A payment schedule is an out-of-court agreement for the collection of unpaid debts, which allows you to defer payment of all or part of an invoice until a later date. In most cases, the payment schedule provides for regular payments (monthly, quarterly or annually) to clear the debt. Offering this option to a customer in arrears can be a real opportunity for the company. It can help reduce the risk of loss, control cash flow, and possibly preserve business relations with the customer in difficulty. Here’s how it works.
What is a payment schedule?
A payment plan is an agreement between a creditor company and its debtor customer who is unable to pay the invoice when due. The company then agrees a payment plan with its customer, spreading out the payments over time. The payment schedule specifies the duration, due dates, instalment amounts and outstanding amounts.
This is an out-of-court collection solution for trade receivables, which can be set up at the customer’s request or on the company’s own initiative. In all cases, the parties are free to accept or reject the agreement.
Why set up a payment schedule?
Setting up a payment schedule has a number of advantages, including for the creditor company.
First and foremost, a payment schedule is an effective solution for reducing loss runs. By agreeing to spread payments over time, the company ensures that it will receive payment even if it takes longer. What’s more, it preserves business relations with the customer. This is all the more important in the event of temporary difficulties.
Agreeing a payment schedule also makes it easier to monitor and anticipate payments. The agreement specifies payment amounts and due dates, enabling efficient monitoring of the file, as well as cash flow and accounting management. The company knows exactly what it will receive and when, and can act quickly if the payment schedule is not respected. What’s more, in the event of non-payment after a payment schedule has been set up, the company can send a reminder to the customer and a formal notice before terminating the payment schedule and initiating legal collection proceedings.
When should a payment schedule be set up?
A payment schedule is a good solution when the customer is experiencing temporary difficulties, especially if you want to continue your business relationship afterwards. In this case, you can decide to wait until the debt has been settled before concluding new contracts, or reduce the payment terms for future transactions.
The success of a payment schedule depends on communication and a coherent compromise between the expectations of the company, which wants to recover the amount of its invoice as quickly as possible, and the financial situation of its customer. The two must be reconciled, to avoid agreeing a payment plan that the debtor will be unable to keep.
How do you set up an effective payment schedule?
Drawing up a payment schedule
The law does not lay down any specific formalities for drawing up a payment schedule. However, for practical and evidentiary reasons, it is advisable to draw up a written agreement signed by both parties.
In practice, the clearer and more precise the content of the agreement, the greater the chances that it will be respected. This limits the risk of differing interpretations, and hence of disputes over its application. Thus, the content of a payment schedule generally includes :
- the identity and contact details of the parties;
- the nature of the non-payment ;
- the references and dates of the invoices concerned;
- the total amount due ;
- the duration of the schedule ;
- the due date for payment ;
- maturity dates ;
- the amount outstanding after each due date;
- payment methods accepted ;
- the date ;
- signature of the parties.
As regards the duration of the payment schedule, it is important to ensure that it does not exceed the limitation period. In the event of non-payment, the company can take legal action to collect the debt.

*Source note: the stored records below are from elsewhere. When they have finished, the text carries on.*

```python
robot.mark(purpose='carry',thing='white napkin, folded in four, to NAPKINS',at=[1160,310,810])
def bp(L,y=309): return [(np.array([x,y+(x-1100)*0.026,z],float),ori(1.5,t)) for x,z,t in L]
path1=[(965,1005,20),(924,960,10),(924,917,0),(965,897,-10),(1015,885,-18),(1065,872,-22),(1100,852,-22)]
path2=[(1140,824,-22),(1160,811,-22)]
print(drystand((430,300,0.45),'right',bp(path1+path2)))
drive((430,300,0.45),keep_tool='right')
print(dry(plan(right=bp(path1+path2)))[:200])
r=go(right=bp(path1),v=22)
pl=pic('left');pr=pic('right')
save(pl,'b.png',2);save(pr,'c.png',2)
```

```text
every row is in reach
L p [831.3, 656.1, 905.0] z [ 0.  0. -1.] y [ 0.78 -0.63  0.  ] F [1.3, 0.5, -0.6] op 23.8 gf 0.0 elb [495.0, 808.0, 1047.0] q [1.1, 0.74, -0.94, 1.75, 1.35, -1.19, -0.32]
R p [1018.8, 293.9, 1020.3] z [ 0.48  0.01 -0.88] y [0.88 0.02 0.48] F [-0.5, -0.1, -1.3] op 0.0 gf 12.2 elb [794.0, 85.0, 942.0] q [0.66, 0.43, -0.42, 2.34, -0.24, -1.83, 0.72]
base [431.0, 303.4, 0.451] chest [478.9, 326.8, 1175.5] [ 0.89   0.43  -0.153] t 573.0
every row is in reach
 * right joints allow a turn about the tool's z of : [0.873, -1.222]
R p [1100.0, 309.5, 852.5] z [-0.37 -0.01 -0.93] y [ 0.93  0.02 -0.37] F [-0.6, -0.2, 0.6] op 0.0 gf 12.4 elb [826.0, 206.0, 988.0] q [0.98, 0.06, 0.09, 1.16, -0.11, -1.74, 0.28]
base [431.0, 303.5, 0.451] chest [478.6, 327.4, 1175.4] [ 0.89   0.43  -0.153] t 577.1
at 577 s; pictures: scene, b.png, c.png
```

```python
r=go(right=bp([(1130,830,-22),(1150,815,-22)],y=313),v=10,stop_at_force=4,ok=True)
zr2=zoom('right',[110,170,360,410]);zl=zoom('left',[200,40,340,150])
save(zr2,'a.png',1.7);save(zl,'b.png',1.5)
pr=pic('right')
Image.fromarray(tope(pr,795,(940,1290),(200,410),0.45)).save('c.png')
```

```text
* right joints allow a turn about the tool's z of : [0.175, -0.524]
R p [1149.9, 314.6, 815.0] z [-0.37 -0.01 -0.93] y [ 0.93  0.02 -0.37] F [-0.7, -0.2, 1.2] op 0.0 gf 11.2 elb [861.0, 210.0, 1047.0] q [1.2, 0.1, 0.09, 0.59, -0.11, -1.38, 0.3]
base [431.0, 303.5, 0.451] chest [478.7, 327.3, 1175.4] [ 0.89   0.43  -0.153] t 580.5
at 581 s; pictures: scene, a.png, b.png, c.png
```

Best practices for setting up a payment schedule
To ensure that the payment schedule is as effective as possible, we recommend adopting the following best practices:
- provide for an initial cash payment, even if it is for a small sum, to prove the debtor’s good faith;
- adapt the duration of the payment schedule to the debtor’s actual ability to pay;
- include clauses that allow for the acceleration of the payment schedule in the event of non-payment and failure to pay within 15 days of formal notice. This makes it possible to demand full and immediate payment of the outstanding amount in the event of further non-payment;
- provide accurate tracking of payments.
Payment schedules and receivables management
The payment schedule therefore plays a crucial role in receivables management. It enables you to establish a new payment schedule. It is an effective lever for reducing unpaid invoices, and possible losses. Agreeing to implement a payment plan can help a company preserve its cash flow and financial health, even if it means extending payment times and therefore Days Sales Outstanding (DSO). This is why, in order to avoid any further extension of payment times and an increase in unpaid invoices, precise monitoring of payments and reminders is essential.
Conclusion
Establishing a well-structured payment schedule limits the risk of non-payment, preserves cash flow and maintains business relations with customers in difficulty. So, even if it takes longer to recover the sums due, the payment schedule is an effective solution for controlling the company’s cash flow and stabilizing its financial situation. For effective implementation and optimal follow-up, the adoption of collection software is highly recommended.